In particular, the receiver is configured to operate on the auxiliary power supply even when the ignition switch is off, so that the receiver always updates the latest data to the memory,
By setting the data in the memory to be displayed on the display device at the same time as the ignition switch is turned on, it is possible to notify the tire abnormality that occurred during the stop ahead of driving without issuing a useless warning in an unmanned vehicle be able to.

[Brief description of the drawings]

FIG. 1 is a circuit diagram showing a tire condition monitoring device according to an embodiment of the present invention.

FIG. 2 is a flowchart illustrating a control operation of the tire condition monitoring device according to the embodiment of the present invention when the vehicle is stopped.

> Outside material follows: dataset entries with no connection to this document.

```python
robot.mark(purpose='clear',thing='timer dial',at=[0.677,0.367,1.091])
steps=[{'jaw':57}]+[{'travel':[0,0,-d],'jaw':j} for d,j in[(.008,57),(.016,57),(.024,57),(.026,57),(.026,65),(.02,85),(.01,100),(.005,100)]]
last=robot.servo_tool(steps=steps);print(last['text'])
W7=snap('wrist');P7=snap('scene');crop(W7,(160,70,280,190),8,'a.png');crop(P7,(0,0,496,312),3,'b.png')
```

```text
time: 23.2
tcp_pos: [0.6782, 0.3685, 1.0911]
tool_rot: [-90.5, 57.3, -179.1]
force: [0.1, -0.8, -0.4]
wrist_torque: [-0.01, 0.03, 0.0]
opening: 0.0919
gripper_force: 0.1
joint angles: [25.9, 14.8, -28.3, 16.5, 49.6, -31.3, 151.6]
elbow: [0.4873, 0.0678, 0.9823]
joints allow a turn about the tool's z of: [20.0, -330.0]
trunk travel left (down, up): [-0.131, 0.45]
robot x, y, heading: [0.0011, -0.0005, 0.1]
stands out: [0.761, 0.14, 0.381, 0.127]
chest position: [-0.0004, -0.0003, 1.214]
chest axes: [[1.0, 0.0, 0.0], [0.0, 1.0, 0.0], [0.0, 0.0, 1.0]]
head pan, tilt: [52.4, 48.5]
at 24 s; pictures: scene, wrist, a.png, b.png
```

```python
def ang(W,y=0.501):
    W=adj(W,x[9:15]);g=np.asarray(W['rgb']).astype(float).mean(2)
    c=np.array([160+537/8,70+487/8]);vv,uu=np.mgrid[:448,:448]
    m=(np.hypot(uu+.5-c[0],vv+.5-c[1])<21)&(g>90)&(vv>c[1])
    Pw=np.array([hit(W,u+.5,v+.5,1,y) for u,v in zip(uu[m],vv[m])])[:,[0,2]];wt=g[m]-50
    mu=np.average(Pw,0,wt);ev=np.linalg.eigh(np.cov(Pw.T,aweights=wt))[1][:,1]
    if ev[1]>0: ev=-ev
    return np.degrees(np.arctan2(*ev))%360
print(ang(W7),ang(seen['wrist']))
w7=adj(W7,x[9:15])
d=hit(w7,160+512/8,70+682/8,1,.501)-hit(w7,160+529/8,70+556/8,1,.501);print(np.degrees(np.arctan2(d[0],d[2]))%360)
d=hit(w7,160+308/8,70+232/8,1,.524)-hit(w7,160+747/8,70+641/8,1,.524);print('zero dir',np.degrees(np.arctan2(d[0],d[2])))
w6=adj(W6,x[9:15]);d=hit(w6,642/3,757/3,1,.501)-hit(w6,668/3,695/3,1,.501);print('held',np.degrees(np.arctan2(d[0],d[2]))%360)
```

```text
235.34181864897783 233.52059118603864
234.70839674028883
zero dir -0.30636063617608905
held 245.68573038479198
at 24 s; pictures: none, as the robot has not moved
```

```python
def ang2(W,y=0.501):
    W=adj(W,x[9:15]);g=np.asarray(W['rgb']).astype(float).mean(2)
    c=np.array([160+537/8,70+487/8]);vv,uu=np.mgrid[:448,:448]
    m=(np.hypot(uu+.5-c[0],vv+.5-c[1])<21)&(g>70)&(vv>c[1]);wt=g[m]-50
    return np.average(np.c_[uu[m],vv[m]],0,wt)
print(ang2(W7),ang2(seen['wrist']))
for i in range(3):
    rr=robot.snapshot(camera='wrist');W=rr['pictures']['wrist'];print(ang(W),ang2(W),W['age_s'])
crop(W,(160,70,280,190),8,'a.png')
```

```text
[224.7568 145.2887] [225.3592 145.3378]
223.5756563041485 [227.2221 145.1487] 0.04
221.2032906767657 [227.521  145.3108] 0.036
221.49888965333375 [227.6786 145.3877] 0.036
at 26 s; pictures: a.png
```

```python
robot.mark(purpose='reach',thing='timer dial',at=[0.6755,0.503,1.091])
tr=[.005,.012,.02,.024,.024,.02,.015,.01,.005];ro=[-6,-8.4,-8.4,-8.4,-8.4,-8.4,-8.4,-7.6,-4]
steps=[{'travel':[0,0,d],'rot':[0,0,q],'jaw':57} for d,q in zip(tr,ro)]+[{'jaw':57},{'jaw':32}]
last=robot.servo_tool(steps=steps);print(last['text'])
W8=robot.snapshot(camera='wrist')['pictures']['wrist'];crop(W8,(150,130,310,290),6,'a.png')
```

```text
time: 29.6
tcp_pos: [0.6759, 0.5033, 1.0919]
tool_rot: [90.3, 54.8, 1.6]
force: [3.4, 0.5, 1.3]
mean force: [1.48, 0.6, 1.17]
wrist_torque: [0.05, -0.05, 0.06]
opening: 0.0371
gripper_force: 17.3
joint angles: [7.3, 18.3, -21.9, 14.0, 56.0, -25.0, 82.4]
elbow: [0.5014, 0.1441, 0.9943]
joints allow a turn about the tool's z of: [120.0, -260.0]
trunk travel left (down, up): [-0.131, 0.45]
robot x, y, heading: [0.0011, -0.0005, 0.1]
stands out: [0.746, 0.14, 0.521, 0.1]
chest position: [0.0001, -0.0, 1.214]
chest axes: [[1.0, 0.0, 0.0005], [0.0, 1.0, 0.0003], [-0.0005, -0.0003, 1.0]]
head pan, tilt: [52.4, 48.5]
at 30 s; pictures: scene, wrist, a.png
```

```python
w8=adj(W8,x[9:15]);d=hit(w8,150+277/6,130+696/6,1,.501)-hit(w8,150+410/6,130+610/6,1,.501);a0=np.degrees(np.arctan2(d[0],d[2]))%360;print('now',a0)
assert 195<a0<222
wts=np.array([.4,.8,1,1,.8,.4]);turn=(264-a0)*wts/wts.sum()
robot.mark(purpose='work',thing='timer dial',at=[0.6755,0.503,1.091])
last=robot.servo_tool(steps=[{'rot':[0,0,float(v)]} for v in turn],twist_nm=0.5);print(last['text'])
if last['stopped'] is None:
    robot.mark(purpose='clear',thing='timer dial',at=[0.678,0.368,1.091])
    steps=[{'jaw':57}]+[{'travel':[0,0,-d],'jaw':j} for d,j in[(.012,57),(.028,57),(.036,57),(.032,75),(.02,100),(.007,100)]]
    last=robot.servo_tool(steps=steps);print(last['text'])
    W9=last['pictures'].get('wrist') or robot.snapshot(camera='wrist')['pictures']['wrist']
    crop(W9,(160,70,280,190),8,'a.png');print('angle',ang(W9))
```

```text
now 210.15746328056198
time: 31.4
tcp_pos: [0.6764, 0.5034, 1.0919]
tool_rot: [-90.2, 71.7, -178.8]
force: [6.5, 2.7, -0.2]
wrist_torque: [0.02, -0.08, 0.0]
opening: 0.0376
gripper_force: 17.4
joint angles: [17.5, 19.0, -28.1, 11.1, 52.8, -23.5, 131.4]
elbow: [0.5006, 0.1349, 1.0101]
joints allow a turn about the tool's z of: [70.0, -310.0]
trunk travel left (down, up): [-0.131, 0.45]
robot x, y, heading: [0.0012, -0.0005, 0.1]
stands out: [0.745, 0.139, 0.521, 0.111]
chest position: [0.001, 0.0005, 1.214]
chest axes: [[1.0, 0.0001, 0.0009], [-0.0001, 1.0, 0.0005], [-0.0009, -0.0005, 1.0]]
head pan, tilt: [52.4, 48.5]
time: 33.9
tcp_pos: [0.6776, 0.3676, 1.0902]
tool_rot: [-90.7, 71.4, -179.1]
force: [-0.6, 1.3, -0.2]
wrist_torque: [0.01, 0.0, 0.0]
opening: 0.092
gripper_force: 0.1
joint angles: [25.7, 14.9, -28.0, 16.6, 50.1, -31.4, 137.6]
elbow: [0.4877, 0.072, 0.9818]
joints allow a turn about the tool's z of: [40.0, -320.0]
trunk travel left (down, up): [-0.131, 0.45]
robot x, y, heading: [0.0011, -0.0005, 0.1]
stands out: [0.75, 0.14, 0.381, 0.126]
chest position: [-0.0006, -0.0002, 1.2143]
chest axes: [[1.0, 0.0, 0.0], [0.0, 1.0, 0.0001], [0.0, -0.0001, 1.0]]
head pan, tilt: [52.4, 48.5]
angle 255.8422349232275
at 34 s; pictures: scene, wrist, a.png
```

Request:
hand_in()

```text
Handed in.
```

FIG. 3 is a flowchart showing a control operation during running of the tire condition monitoring device according to the embodiment of the present invention.

[Explanation of symbols]

 DESCRIPTION OF SYMBOLS 1 Sensor 2 Transmitter 3 Control circuit 4 Power supply 5 Switch 6 Receiver 34 Stop timer 35 Running timer

Claims (3)

[Claims] 1. A sensor for measuring a physical quantity in a tire,
A transmitter for transmitting data from the sensor, a control circuit for controlling the operation of the sensor and the transmitter, a power supply for supplying power to the control circuit, a switch for detecting a running state of the vehicle, and the transmitter And a receiver for receiving data transmitted from the control circuit, the control circuit switches the operation interval of the sensor based on the traveling state of the vehicle, and sets the operation interval when stopping to be longer than the operation interval when traveling. A tire condition monitoring device configured to transmit data from the transmitter only when the amount of change in the data is greater than a predetermined threshold when the vehicle is stopped. 2. The receiver is configured to operate with an auxiliary power supply even when an ignition switch is off, and the receiver always updates the latest data to a memory,
The tire condition monitoring device according to claim 1, wherein the data in the memory is displayed on a display device at the same time when an ignition switch is turned on. 3. The tire condition monitoring device according to claim 1, wherein the switch is a vibration switch.